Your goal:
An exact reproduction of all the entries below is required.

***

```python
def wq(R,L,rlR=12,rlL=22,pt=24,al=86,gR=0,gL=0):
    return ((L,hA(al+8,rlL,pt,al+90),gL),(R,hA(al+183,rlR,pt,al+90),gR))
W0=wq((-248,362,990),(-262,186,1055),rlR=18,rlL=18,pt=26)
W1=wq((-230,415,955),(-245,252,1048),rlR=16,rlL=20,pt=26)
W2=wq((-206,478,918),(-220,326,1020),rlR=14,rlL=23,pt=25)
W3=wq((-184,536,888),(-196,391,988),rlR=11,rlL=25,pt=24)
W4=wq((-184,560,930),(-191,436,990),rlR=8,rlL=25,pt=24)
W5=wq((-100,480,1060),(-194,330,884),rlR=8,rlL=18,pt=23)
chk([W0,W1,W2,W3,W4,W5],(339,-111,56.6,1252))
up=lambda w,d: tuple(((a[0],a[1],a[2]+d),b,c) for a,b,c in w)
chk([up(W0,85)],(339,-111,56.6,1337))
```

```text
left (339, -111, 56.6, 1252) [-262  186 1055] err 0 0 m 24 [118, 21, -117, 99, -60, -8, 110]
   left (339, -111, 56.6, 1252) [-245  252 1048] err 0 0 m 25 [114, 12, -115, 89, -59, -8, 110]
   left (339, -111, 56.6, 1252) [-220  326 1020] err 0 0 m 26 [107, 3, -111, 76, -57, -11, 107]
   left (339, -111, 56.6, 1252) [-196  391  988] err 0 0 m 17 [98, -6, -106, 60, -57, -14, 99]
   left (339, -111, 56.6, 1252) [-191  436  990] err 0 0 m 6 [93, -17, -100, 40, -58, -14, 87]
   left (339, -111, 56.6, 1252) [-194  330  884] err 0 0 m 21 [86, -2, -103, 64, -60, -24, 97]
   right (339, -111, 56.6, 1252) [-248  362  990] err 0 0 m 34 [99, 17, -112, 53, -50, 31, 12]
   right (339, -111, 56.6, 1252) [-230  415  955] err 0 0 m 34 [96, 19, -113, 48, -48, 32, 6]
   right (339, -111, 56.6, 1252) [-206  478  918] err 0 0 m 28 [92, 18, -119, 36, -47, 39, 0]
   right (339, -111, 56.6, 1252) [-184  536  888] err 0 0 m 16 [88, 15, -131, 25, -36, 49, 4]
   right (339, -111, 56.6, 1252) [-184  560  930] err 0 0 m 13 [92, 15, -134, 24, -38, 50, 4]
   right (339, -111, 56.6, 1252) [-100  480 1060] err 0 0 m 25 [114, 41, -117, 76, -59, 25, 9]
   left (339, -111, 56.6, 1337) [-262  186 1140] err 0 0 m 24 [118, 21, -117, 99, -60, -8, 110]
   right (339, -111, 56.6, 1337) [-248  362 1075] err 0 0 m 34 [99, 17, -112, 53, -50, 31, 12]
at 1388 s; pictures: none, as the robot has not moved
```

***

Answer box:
```python
def wq(R,L,rlR=12,rlL=22,pt=24,al=86,gR=0,gL=0):
    return ((L,hA(al+8,rlL,pt,al+90),gL),(R,hA(al+183,rlR,pt,al+90),gR))
W0=wq((-248,362,990),(-262,186,1055),rlR=18,rlL=18,pt=26)
W1=wq((-230,415,955),(-245,252,1048),rlR=16,rlL=20,pt=26)
W2=wq((-206,478,918),(-220,326,1020),rlR=14,rlL=23,pt=25)
W3=wq((-184,536,888),(-196,391,988),rlR=11,rlL=25,pt=24)
W4=wq((-184,560,930),(-191,436,990),rlR=8,rlL=25,pt=24)
W5=wq((-100,480,1060),(-194,330,884),rlR=8,rlL=18,pt=23)
chk([W0,W1,W2,W3,W4,W5],(339,-111,56.6,1252))
up=lambda w,d: tuple(((a[0],a[1],a[2]+d),b,c) for a,b,c in w)
chk([up(W0,85)],(339,-111,56.6,1337))
```

```text
left (339, -111, 56.6, 1252) [-262  186 1055] err 0 0 m 24 [118, 21, -117, 99, -60, -8, 110]
   left (339, -111, 56.6, 1252) [-245  252 1048] err 0 0 m 25 [114, 12, -115, 89, -59, -8, 110]
   left (339, -111, 56.6, 1252) [-220  326 1020] err 0 0 m 26 [107, 3, -111, 76, -57, -11, 107]
   left (339, -111, 56.6, 1252) [-196  391  988] err 0 0 m 17 [98, -6, -106, 60, -57, -14, 99]
   left (339, -111, 56.6, 1252) [-191  436  990] err 0 0 m 6 [93, -17, -100, 40, -58, -14, 87]
   left (339, -111, 56.6, 1252) [-194  330  884] err 0 0 m 21 [86, -2, -103, 64, -60, -24, 97]
   right (339, -111, 56.6, 1252) [-248  362  990] err 0 0 m 34 [99, 17, -112, 53, -50, 31, 12]
   right (339, -111, 56.6, 1252) [-230  415  955] err 0 0 m 34 [96, 19, -113, 48, -48, 32, 6]
   right (339, -111, 56.6, 1252) [-206  478  918] err 0 0 m 28 [92, 18, -119, 36, -47, 39, 0]
   right (339, -111, 56.6, 1252) [-184  536  888] err 0 0 m 16 [88, 15, -131, 25, -36, 49, 4]
   right (339, -111, 56.6, 1252) [-184  560  930] err 0 0 m 13 [92, 15, -134, 24, -38, 50, 4]
   right (339, -111, 56.6, 1252) [-100  480 1060] err 0 0 m 25 [114, 41, -117, 76, -59, 25, 9]
   left (339, -111, 56.6, 1337) [-262  186 1140] err 0 0 m 24 [118, 21, -117, 99, -60, -8, 110]
   right (339, -111, 56.6, 1337) [-248  362 1075] err 0 0 m 34 [99, 17, -112, 53, -50, 31, 12]
at 1388 s; pictures: none, as the robot has not moved
```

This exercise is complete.